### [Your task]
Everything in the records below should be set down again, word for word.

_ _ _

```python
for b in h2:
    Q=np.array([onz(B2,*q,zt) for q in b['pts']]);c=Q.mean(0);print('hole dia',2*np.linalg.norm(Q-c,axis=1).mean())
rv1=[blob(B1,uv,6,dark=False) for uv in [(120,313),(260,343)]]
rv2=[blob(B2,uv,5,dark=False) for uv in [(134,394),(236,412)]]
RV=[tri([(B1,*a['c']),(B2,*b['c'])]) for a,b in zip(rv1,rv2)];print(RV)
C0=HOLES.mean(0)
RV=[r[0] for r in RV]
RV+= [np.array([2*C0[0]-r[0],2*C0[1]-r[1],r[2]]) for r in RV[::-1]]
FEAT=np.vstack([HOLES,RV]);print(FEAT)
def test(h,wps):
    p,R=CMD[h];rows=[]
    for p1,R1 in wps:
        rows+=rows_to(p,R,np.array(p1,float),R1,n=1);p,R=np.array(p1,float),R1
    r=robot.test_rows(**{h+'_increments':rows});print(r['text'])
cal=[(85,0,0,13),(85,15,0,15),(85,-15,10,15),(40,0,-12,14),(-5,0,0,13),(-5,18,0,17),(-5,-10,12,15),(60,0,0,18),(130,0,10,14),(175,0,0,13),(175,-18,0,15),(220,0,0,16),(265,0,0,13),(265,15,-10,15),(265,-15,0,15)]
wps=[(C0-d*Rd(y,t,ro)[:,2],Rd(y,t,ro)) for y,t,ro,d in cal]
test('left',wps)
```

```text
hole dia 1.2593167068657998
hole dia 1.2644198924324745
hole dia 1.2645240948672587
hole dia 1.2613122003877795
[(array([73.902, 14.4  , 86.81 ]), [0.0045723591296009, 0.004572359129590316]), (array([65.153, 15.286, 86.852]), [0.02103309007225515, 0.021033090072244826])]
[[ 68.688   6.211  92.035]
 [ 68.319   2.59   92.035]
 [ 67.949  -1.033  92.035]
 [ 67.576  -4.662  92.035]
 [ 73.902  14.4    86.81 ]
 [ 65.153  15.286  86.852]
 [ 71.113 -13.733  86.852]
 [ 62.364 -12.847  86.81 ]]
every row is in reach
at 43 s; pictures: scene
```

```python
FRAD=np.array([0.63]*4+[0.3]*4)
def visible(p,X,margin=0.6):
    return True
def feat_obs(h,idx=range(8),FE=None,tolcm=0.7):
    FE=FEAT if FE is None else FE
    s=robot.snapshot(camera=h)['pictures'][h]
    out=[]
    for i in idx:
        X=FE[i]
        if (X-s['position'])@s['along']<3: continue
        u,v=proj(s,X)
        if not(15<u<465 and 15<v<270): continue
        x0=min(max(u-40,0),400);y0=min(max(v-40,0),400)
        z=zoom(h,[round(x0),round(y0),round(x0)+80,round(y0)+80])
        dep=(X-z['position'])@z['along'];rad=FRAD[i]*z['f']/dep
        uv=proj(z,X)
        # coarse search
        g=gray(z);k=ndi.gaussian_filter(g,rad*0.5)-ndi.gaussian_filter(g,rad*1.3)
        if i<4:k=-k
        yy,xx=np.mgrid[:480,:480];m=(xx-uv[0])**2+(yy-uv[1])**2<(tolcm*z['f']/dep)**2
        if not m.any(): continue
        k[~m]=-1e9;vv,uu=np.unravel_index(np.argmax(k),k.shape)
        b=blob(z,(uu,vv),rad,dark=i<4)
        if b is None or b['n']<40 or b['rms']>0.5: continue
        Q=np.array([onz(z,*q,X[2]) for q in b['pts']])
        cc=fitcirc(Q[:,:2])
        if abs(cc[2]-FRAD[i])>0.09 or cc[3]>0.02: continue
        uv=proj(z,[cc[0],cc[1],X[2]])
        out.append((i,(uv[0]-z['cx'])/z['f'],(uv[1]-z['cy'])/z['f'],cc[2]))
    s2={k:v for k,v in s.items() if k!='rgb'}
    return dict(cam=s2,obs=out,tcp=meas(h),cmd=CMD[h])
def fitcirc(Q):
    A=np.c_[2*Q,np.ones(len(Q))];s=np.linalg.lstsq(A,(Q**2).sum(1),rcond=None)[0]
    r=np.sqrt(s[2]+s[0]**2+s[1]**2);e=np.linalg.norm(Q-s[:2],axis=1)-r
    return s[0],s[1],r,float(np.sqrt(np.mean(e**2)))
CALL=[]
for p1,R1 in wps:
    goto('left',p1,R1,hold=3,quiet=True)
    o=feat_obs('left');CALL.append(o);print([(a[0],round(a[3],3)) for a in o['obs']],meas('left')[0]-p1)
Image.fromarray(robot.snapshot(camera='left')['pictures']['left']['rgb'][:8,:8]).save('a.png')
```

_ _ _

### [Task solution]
```python
for b in h2:
    Q=np.array([onz(B2,*q,zt) for q in b['pts']]);c=Q.mean(0);print('hole dia',2*np.linalg.norm(Q-c,axis=1).mean())
rv1=[blob(B1,uv,6,dark=False) for uv in [(120,313),(260,343)]]
rv2=[blob(B2,uv,5,dark=False) for uv in [(134,394),(236,412)]]
RV=[tri([(B1,*a['c']),(B2,*b['c'])]) for a,b in zip(rv1,rv2)];print(RV)
C0=HOLES.mean(0)
RV=[r[0] for r in RV]
RV+= [np.array([2*C0[0]-r[0],2*C0[1]-r[1],r[2]]) for r in RV[::-1]]
FEAT=np.vstack([HOLES,RV]);print(FEAT)
def test(h,wps):
    p,R=CMD[h];rows=[]
    for p1,R1 in wps:
        rows+=rows_to(p,R,np.array(p1,float),R1,n=1);p,R=np.array(p1,float),R1
    r=robot.test_rows(**{h+'_increments':rows});print(r['text'])
cal=[(85,0,0,13),(85,15,0,15),(85,-15,10,15),(40,0,-12,14),(-5,0,0,13),(-5,18,0,17),(-5,-10,12,15),(60,0,0,18),(130,0,10,14),(175,0,0,13),(175,-18,0,15),(220,0,0,16),(265,0,0,13),(265,15,-10,15),(265,-15,0,15)]
wps=[(C0-d*Rd(y,t,ro)[:,2],Rd(y,t,ro)) for y,t,ro,d in cal]
test('left',wps)
```

```text
hole dia 1.2593167068657998
hole dia 1.2644198924324745
hole dia 1.2645240948672587
hole dia 1.2613122003877795
[(array([73.902, 14.4  , 86.81 ]), [0.0045723591296009, 0.004572359129590316]), (array([65.153, 15.286, 86.852]), [0.02103309007225515, 0.021033090072244826])]
[[ 68.688   6.211  92.035]
 [ 68.319   2.59   92.035]
 [ 67.949  -1.033  92.035]
 [ 67.576  -4.662  92.035]
 [ 73.902  14.4    86.81 ]
 [ 65.153  15.286  86.852]
 [ 71.113 -13.733  86.852]
 [ 62.364 -12.847  86.81 ]]
every row is in reach
at 43 s; pictures: scene
```

```python
FRAD=np.array([0.63]*4+[0.3]*4)
def visible(p,X,margin=0.6):
    return True
def feat_obs(h,idx=range(8),FE=None,tolcm=0.7):
    FE=FEAT if FE is None else FE
    s=robot.snapshot(camera=h)['pictures'][h]
    out=[]
    for i in idx:
        X=FE[i]
        if (X-s['position'])@s['along']<3: continue
        u,v=proj(s,X)
        if not(15<u<465 and 15<v<270): continue
        x0=min(max(u-40,0),400);y0=min(max(v-40,0),400)
        z=zoom(h,[round(x0),round(y0),round(x0)+80,round(y0)+80])
        dep=(X-z['position'])@z['along'];rad=FRAD[i]*z['f']/dep
        uv=proj(z,X)
        # coarse search
        g=gray(z);k=ndi.gaussian_filter(g,rad*0.5)-ndi.gaussian_filter(g,rad*1.3)
        if i<4:k=-k
        yy,xx=np.mgrid[:480,:480];m=(xx-uv[0])**2+(yy-uv[1])**2<(tolcm*z['f']/dep)**2
        if not m.any(): continue
        k[~m]=-1e9;vv,uu=np.unravel_index(np.argmax(k),k.shape)
        b=blob(z,(uu,vv),rad,dark=i<4)
        if b is None or b['n']<40 or b['rms']>0.5: continue
        Q=np.array([onz(z,*q,X[2]) for q in b['pts']])
        cc=fitcirc(Q[:,:2])
        if abs(cc[2]-FRAD[i])>0.09 or cc[3]>0.02: continue
        uv=proj(z,[cc[0],cc[1],X[2]])
        out.append((i,(uv[0]-z['cx'])/z['f'],(uv[1]-z['cy'])/z['f'],cc[2]))
    s2={k:v for k,v in s.items() if k!='rgb'}
    return dict(cam=s2,obs=out,tcp=meas(h),cmd=CMD[h])
def fitcirc(Q):
    A=np.c_[2*Q,np.ones(len(Q))];s=np.linalg.lstsq(A,(Q**2).sum(1),rcond=None)[0]
    r=np.sqrt(s[2]+s[0]**2+s[1]**2);e=np.linalg.norm(Q-s[:2],axis=1)-r
    return s[0],s[1],r,float(np.sqrt(np.mean(e**2)))
CALL=[]
for p1,R1 in wps:
    goto('left',p1,R1,hold=3,quiet=True)
    o=feat_obs('left');CALL.append(o);print([(a[0],round(a[3],3)) for a in o['obs']],meas('left')[0]-p1)
Image.fromarray(robot.snapshot(camera='left')['pictures']['left']['rgb'][:8,:8]).save('a.png')
```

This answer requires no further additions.